MR. William Graham v The Secretary of State for Transport, Local Government & The Regions and Royal Borough of WINDSOR and MAIDENHEAD

JurisdictionEngland & Wales
JudgeMR. JUSTICE ELIAS
Judgment Date28 May 2002
Neutral Citation[2002] EWHC 1150 (Admin)
Date28 May 2002
CourtQueen's Bench Division (Administrative Court)
Docket NumberCO-995–2002

[2002] EWHC 1150 (Admin)

IN THE HIGH COURT OF JUSTICE

QUEEN'S BENCH DIVISION

ADMINISTRATIVE COURT

Before

Mr. Justice Elias

CO-995–2002

Mr. William Graham
and
(1) the Secretary of State for Transport,
Local Government & the Regions
(2) Royal Borough of Windsor and Maidenhead

MR. W. GRIFFITHS QC and MR. J. STRACHAN appeared on behalf of the applicant. (Instructed by Kidd Rapinett)

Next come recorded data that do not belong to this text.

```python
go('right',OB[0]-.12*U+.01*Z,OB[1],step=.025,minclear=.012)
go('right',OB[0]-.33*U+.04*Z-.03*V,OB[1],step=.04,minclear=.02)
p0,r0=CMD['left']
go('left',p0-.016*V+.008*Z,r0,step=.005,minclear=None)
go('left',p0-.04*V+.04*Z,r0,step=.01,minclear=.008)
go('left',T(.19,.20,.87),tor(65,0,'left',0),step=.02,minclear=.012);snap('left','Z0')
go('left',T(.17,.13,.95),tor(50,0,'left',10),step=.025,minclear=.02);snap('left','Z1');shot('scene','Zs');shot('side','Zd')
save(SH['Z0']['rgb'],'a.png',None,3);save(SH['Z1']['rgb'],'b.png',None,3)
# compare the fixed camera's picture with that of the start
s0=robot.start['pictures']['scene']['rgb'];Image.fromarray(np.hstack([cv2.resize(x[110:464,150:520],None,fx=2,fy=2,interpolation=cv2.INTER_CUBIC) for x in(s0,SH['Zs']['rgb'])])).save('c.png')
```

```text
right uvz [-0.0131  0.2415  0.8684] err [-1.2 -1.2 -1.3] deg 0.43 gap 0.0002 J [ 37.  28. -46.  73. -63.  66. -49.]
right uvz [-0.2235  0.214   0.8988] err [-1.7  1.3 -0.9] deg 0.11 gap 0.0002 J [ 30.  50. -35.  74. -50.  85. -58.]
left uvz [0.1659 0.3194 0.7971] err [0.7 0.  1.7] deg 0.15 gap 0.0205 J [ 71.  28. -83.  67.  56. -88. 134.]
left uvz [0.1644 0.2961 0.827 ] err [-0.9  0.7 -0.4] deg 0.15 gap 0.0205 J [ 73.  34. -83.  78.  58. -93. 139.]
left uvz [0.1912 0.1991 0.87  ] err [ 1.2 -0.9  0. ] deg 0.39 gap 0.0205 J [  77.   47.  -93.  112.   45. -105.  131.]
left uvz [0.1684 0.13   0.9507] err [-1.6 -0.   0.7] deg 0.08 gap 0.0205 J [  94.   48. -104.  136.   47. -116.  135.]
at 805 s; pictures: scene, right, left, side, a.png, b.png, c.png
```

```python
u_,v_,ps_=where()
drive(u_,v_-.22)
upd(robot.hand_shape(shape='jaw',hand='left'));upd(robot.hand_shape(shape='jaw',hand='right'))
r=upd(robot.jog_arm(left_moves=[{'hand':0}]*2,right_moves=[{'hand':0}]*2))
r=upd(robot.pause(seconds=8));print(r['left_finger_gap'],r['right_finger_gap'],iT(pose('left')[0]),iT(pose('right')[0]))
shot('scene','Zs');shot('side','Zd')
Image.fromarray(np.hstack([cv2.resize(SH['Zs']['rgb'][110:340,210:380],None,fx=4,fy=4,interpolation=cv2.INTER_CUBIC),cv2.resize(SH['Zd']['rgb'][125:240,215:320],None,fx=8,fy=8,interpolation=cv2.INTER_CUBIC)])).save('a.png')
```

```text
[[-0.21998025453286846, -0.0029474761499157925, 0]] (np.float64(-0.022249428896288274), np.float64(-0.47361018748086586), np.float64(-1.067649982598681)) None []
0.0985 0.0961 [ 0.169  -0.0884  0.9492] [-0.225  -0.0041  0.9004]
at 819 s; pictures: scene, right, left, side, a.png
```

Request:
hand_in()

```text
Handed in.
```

MR. D. FORSDICK appeared on behalf of the first respondents. (Instructed by the Treasury Solicitors.)

MR. JUSTICE ELIAS
1

This is an application pursuant to section 288 of the Town and Country Planning Act 1990 against an Inspector's decision to dismiss the claimant's appeal and to refuse planning permission for the erection of two general purpose agricultural barns for housing cattle at Fir Tree Farm, Ockwells Road, Maidenhead, Berkshire.

Introduction.

2

The claimant is the aggrieved person under the section. The Royal Borough of Windsor and Maidenhead (the Council) had failed to determine his planning application and he appealed against that non-determination. The single issue upon which the Inspector found against the claimant was that the development would cause harm to the amenities of the neighbouring houses because of unacceptable levels of smells beyond the site boundaries. The nearest dwelling was in fact 65 metres away.

The Factual Background.

3

Fir Tree Farm is about one and a half miles south of Maidenhead town centre on land within the metropolitan green belt. It is a long established farm comprising approximately 17.4 hectares of permanent pasture. In the past there has been some pig rearing, although now the farm is used principally for the rearing of beef cattle but with some grazing of horses. The existing farm buildings are all located together. They are close to the residential development on Ockwells Road. The buildings currently on the site include barns for the housing of cattle, a hard surfaced yard and a mobile home where the claimant and his wife live. The mobile home is close to the cattle buildings for reasons of security and also for animal husbandry. All essential requirements of the cattle, such as the hay, straw, silage, food and so on are provided in this area.

4

The claimant sought planning permission to build the two agricultural barns over the existing yard to provide additional premises for housing the cattle in winter. The evidence was that apparently cattle had been rotated between the existing barn and the hard standing. The application was made on 10th December 1999. Normally, an agricultural development of this kind would be automatically permitted under the provisions of Schedule 2, Part 6, Class A of the Town and Country Planning (General Permitted Development) Order 1995. This permits the erection of buildings which are reasonably necessary for agriculture on agricultural land. But the development rights under Class A do not apply in this case because the proposed buildings are for livestock which would lie within 400 metres of residential development. This puts the development outside that in respect of which automatic permission applies. Accordingly the barns required planning permission in the normal way.

5

The initial planning proposal was modified marginally as a result of discussions with Council officers, and the revised location plan was submitted on 11th February 2000. However, there were extensive delays by the Council in determining the application, and subsequently the claimant appealed in July 2001. The officer's report to the Council's Development Control Panel had in fact initially recommended that the planning permission should be granted, but the Council's panel deferred determination in order to consider advice on possible resiting.

6

On the 1st August 2001, after the appeal had been lodged, the Council recommended refusal. The purported notice of refusal was on the following grounds:

"The proposal would be detrimental to the amenities of neighbouring properties in Ockwells Road by virtue of its size, siting and use which could lead to unacceptable levels of noise and smell. As such a proposal that conflicts with policies GB2 and NAP 3 of the Royal Borough of Windsor and Maidenhead local plan adopted in July 1999 and policy D3 of the Berkshire structure plan".

7

An inquiry was held into the claimant's appeal on 18th December 2001. The Inspector found that there were no valid objections in terms of siting or noise. However, he dismissed the appeal on 18th January 2002 solely on the ground of the concern about the unacceptable smells and odours from the development. It is the Inspector's determination in relation to that issue, which in fact is considered in some four paragraphs of his decision, which is in issue in this case.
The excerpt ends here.